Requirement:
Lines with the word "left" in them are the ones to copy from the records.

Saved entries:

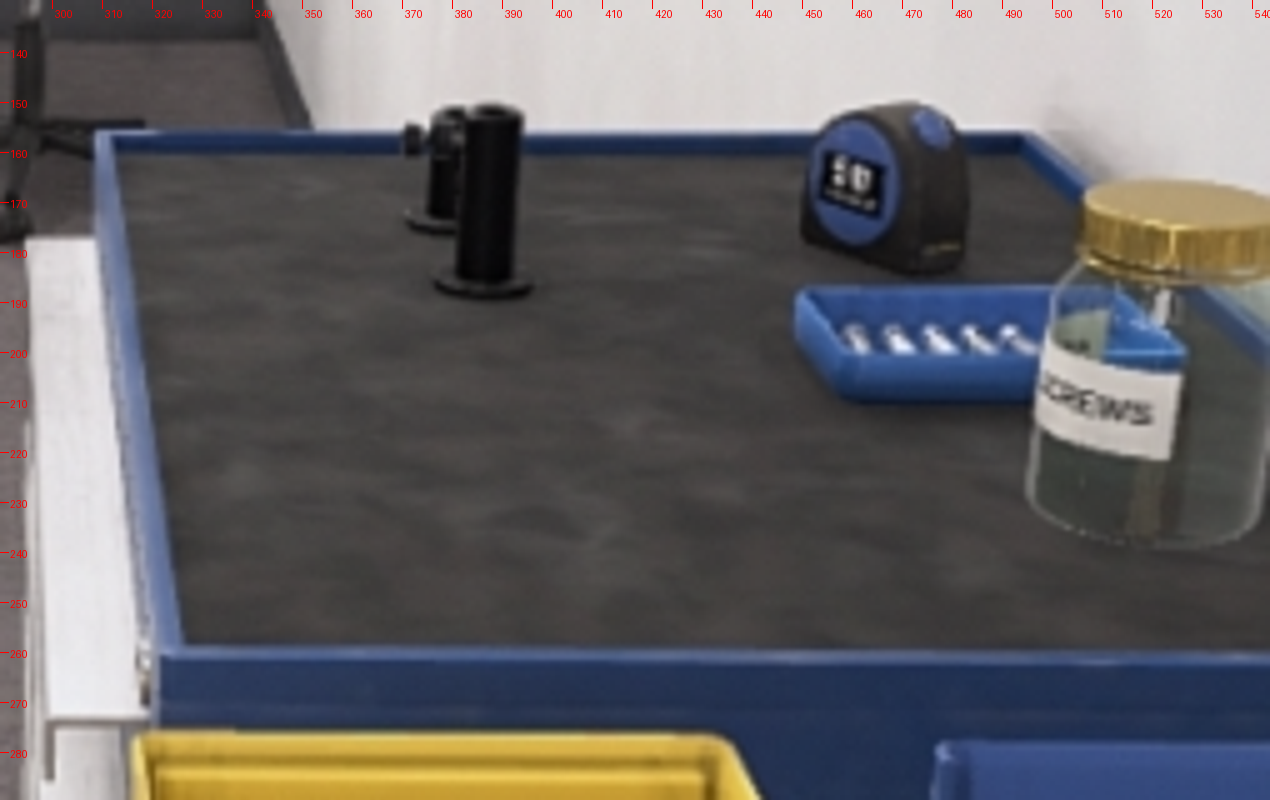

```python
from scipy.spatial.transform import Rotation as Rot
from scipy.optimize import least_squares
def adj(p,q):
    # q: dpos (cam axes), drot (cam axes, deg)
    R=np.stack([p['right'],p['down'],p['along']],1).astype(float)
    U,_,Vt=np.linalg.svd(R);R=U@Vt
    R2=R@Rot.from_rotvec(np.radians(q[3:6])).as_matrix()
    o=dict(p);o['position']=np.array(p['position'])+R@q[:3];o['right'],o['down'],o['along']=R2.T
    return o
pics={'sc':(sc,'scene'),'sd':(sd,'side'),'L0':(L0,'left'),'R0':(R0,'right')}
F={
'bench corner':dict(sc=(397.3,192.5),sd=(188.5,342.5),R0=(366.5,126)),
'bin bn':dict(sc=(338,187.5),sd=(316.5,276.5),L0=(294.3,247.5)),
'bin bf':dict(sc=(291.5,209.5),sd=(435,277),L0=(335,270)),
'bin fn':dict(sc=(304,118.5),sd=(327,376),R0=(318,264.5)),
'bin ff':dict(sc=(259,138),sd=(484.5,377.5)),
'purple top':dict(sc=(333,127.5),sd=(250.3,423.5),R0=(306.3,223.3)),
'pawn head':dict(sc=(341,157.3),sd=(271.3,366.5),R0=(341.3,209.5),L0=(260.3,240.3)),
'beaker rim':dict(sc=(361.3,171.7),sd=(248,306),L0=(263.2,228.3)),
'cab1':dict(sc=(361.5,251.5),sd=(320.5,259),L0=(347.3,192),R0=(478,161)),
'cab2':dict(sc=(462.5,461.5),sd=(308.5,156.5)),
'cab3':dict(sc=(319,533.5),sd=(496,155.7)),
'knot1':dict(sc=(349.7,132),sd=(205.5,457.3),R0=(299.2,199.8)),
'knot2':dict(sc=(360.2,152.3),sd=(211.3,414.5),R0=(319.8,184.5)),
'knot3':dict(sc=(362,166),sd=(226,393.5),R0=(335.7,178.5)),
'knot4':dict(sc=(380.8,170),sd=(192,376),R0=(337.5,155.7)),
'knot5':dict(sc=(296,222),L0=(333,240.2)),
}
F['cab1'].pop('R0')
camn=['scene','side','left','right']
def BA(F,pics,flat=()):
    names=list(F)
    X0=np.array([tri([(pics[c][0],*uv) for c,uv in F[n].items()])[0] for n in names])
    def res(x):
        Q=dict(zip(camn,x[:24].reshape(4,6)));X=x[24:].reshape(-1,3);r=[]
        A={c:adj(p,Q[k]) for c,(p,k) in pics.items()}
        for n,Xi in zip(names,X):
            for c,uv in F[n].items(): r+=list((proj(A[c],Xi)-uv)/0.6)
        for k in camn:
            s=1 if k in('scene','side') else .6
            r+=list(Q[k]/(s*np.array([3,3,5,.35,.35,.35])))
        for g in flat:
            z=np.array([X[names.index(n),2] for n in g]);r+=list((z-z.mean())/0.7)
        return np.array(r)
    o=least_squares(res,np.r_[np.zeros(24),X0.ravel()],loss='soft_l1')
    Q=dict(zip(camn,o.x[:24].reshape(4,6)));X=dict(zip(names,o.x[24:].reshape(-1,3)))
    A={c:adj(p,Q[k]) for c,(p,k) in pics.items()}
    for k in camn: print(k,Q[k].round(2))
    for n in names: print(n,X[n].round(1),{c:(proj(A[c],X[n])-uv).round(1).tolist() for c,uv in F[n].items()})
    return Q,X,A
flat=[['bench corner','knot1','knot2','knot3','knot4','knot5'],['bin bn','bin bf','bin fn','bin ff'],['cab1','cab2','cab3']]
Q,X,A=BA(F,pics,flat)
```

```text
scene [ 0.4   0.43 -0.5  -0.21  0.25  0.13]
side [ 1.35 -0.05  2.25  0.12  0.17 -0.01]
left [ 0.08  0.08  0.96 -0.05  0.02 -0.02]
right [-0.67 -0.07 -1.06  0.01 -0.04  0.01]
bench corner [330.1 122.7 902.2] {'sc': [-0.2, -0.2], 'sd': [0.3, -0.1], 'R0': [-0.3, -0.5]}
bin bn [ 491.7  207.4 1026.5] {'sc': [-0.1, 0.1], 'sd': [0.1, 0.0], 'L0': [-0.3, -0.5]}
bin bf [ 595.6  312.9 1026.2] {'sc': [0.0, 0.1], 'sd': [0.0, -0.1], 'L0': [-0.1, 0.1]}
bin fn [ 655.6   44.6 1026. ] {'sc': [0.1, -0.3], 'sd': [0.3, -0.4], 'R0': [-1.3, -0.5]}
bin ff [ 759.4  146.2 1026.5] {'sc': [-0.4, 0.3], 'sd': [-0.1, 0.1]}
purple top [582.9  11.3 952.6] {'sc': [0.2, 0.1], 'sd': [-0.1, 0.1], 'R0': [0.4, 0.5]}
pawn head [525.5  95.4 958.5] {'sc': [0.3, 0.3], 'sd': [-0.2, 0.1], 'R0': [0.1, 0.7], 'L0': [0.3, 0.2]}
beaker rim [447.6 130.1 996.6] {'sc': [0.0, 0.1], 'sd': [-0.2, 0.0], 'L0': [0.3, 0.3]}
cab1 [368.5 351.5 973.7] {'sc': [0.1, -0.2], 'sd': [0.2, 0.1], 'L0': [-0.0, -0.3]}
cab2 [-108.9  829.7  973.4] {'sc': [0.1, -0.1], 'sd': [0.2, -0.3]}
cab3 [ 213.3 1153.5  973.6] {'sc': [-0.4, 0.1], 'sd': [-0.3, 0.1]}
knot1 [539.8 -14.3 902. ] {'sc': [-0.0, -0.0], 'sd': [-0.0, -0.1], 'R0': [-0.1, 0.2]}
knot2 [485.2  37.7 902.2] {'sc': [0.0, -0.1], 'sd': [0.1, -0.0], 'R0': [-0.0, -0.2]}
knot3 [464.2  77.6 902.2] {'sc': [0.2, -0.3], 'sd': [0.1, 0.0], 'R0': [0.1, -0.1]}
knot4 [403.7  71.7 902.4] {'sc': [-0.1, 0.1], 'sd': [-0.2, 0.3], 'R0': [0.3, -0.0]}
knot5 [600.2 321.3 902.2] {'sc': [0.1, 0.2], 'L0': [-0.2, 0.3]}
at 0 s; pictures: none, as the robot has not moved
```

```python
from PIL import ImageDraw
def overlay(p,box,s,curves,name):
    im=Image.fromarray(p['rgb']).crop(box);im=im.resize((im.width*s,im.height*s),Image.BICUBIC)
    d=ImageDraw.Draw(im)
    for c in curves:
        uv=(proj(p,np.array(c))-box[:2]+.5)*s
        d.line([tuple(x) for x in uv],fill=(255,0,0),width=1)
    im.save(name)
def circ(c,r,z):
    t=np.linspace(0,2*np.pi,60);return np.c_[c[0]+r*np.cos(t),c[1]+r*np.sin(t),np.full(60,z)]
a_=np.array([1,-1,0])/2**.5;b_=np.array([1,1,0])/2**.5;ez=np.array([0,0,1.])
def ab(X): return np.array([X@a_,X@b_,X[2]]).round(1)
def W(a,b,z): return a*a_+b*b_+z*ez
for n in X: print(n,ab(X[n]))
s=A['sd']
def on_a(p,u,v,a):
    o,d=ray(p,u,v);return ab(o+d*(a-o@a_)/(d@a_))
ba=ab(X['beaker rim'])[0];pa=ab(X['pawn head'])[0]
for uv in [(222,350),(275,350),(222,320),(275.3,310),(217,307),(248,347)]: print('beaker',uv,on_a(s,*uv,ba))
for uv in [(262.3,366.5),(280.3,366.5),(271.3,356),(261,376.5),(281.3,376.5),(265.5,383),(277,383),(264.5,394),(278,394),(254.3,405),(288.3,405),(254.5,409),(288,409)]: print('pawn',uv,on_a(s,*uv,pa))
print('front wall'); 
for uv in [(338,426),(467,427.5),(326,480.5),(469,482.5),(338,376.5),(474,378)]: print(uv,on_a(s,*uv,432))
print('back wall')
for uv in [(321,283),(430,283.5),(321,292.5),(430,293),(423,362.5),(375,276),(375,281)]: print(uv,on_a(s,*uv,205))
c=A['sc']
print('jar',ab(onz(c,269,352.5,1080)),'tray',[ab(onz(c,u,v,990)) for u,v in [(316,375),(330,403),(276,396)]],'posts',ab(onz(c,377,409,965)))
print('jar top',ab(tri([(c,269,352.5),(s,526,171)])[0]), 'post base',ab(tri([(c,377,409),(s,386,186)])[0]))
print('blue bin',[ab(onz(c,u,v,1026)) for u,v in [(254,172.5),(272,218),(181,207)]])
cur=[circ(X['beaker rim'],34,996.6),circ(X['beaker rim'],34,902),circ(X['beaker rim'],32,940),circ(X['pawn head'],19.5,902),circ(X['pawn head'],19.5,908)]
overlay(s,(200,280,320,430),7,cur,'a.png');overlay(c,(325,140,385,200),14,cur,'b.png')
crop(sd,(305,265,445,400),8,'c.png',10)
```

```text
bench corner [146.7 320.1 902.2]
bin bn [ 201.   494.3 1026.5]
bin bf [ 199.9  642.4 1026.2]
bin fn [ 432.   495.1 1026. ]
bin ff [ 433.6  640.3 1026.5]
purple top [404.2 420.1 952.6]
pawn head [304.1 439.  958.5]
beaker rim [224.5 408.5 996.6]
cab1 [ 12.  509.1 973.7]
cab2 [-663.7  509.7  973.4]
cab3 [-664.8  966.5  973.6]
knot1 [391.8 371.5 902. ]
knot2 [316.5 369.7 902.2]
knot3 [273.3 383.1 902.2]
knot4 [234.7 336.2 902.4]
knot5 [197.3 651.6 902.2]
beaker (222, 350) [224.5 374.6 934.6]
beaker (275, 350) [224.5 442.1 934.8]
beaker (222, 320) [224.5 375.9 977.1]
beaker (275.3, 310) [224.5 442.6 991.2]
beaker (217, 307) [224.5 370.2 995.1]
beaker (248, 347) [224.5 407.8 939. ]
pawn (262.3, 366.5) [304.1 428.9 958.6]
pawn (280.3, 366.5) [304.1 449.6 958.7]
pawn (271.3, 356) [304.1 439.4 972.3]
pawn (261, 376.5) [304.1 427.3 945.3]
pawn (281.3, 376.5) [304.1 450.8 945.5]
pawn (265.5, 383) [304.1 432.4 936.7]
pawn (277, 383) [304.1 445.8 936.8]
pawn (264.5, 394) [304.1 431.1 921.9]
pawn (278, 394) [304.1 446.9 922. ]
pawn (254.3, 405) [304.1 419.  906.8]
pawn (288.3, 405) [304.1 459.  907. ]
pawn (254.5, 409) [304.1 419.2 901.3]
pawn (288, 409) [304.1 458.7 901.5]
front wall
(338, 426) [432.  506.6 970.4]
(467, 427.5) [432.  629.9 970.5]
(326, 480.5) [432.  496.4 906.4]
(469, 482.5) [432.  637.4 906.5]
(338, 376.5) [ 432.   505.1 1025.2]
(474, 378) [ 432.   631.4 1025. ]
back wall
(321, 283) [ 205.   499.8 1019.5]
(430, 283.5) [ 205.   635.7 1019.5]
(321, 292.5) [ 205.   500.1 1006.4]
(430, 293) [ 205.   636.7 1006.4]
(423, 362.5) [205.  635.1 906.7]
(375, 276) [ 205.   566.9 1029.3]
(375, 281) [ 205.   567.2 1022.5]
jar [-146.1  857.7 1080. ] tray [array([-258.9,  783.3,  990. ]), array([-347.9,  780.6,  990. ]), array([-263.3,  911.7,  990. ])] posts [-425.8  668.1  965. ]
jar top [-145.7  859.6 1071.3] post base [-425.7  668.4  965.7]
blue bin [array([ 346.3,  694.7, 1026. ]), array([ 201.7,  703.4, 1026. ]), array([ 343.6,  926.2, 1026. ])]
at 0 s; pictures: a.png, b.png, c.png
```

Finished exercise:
pics={'sc':(sc,'scene'),'sd':(sd,'side'),'L0':(L0,'left'),'R0':(R0,'right')}
camn=['scene','side','left','right']
left [ 0.08  0.08  0.96 -0.05  0.02 -0.02]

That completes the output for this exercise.